お願い事下手すぎて、何かもう、いやあああああああ妄想が止らないのつらああああああ。
「分かりましたわ。とりあえず今日はもう遅いですから、わたくしも考えて置きます」
色々と考えておきます。
前もって妄想で埋めておかないと、不意打ちは大変危険だと分かりましたわ。
「はい、姉上、感謝します」
びしりと直立して、直角に腰を折って最敬礼の挨拶をしたグレンツェンは、額の汗を拭いながら部屋を後にする。
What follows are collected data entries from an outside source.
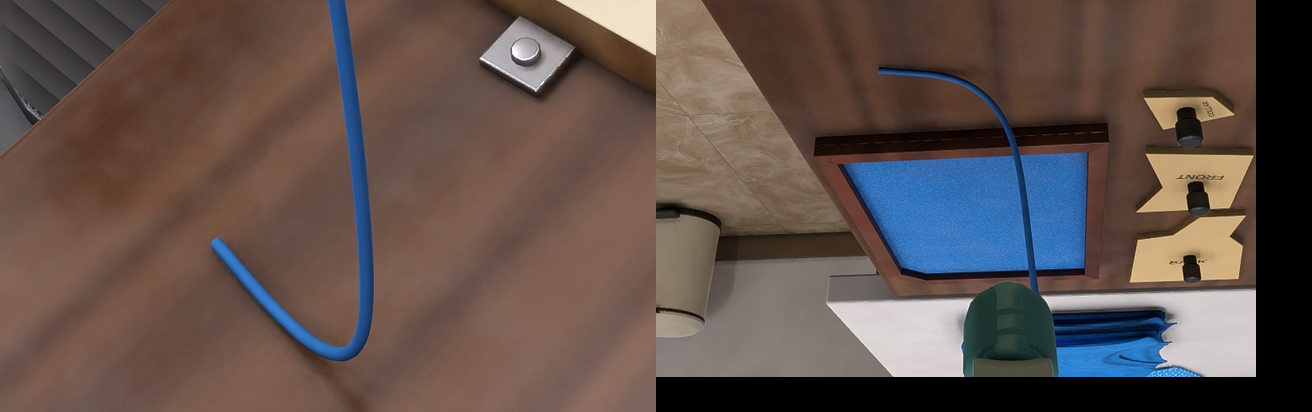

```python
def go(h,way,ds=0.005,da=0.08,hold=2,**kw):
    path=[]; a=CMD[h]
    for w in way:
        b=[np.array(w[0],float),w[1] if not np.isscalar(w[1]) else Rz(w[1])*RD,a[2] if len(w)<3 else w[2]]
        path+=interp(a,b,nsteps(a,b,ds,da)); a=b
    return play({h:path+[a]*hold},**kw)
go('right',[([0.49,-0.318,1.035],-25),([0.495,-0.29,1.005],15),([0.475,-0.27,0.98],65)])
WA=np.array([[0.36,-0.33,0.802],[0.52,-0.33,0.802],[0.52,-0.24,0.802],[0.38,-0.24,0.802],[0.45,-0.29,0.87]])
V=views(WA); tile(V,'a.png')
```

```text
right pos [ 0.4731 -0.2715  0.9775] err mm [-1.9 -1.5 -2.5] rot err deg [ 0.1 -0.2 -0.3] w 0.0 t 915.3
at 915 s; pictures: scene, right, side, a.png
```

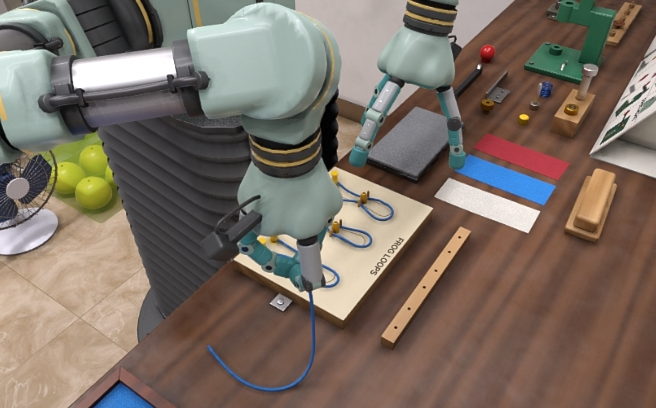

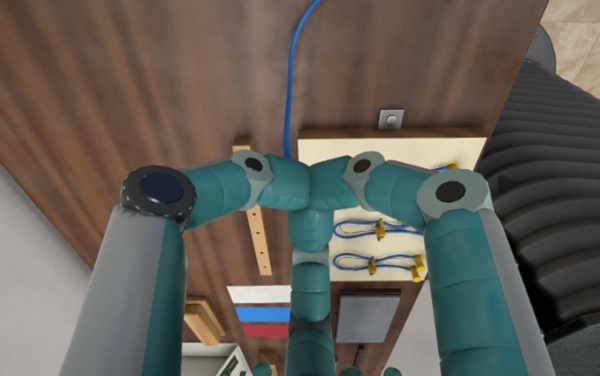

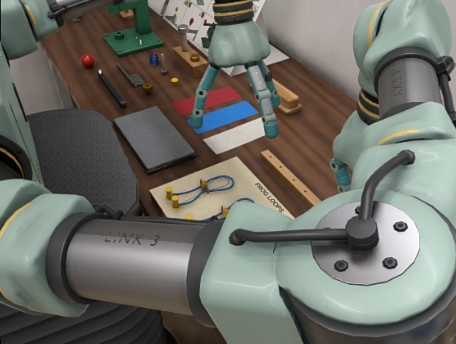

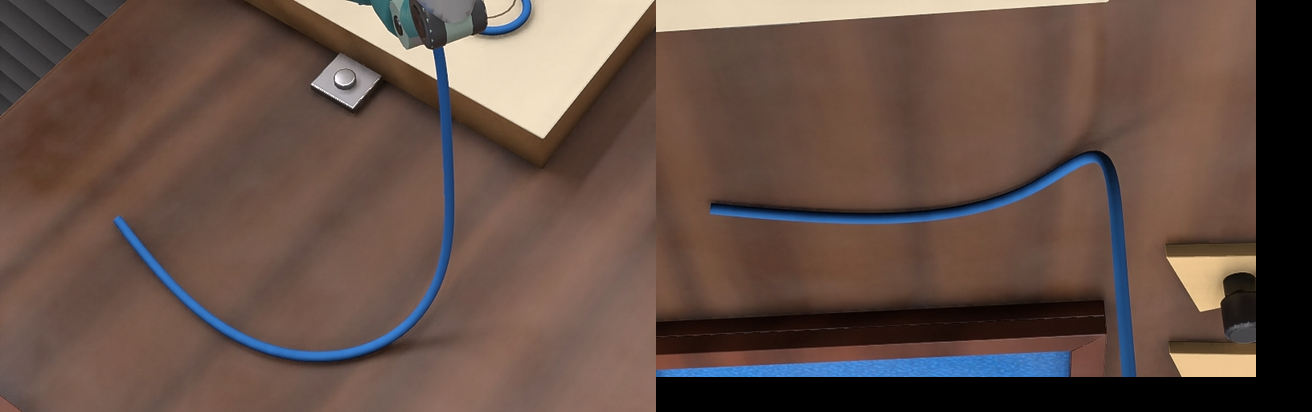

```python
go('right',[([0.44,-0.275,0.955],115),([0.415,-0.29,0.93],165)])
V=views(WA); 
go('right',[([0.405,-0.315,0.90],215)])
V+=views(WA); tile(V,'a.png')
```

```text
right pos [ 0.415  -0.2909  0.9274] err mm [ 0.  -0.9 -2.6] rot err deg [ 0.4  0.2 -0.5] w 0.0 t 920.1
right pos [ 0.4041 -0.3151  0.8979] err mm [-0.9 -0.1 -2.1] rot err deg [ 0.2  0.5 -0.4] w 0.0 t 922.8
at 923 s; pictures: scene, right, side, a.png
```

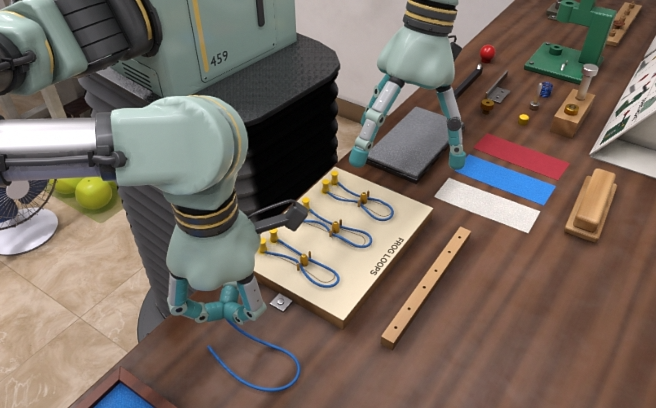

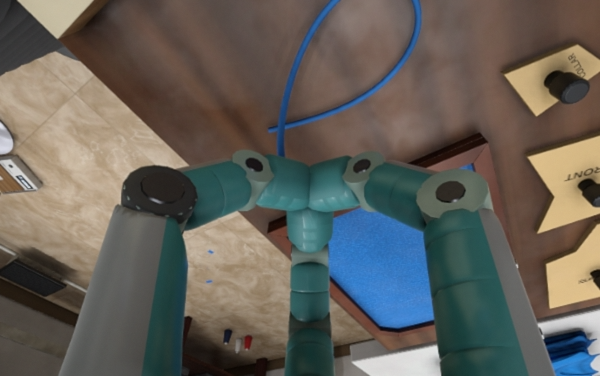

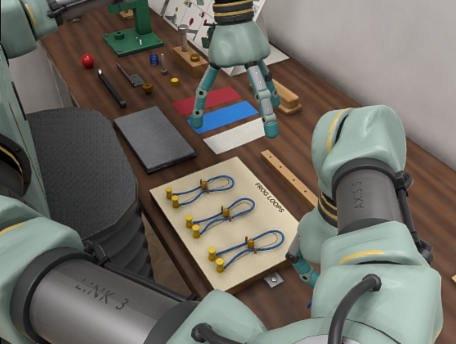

激しい妄想に晒されたディートリンデは、ことり、とソファーに横倒しに倒れた。
ちなみにすっかり忘れていたのだが、例の小箱の中身はハズレだった。
ディートリンデや弟達からの誕生日や祝祭を祝うカードが入っている、子煩悩父の宝物箱だったのだ。
いえ、そんな子煩悩にはみえませんが?
ラブレターでも入ってろよ!とは突っ込みをいれたものの、
不器用な両親の愛情の一端に触れて、心がじんわりと温かくなるのを感じた。
どの世界であろうと、その当たり前に享受できる筈の親の愛は、当たり前ではないのだ。
物語の世界の外でも内でも、平気で子供を虐げる大人は存在する。
両親共にそういう人物でないという家庭の元に、生まれてこれたのは何よりも幸福なのだ。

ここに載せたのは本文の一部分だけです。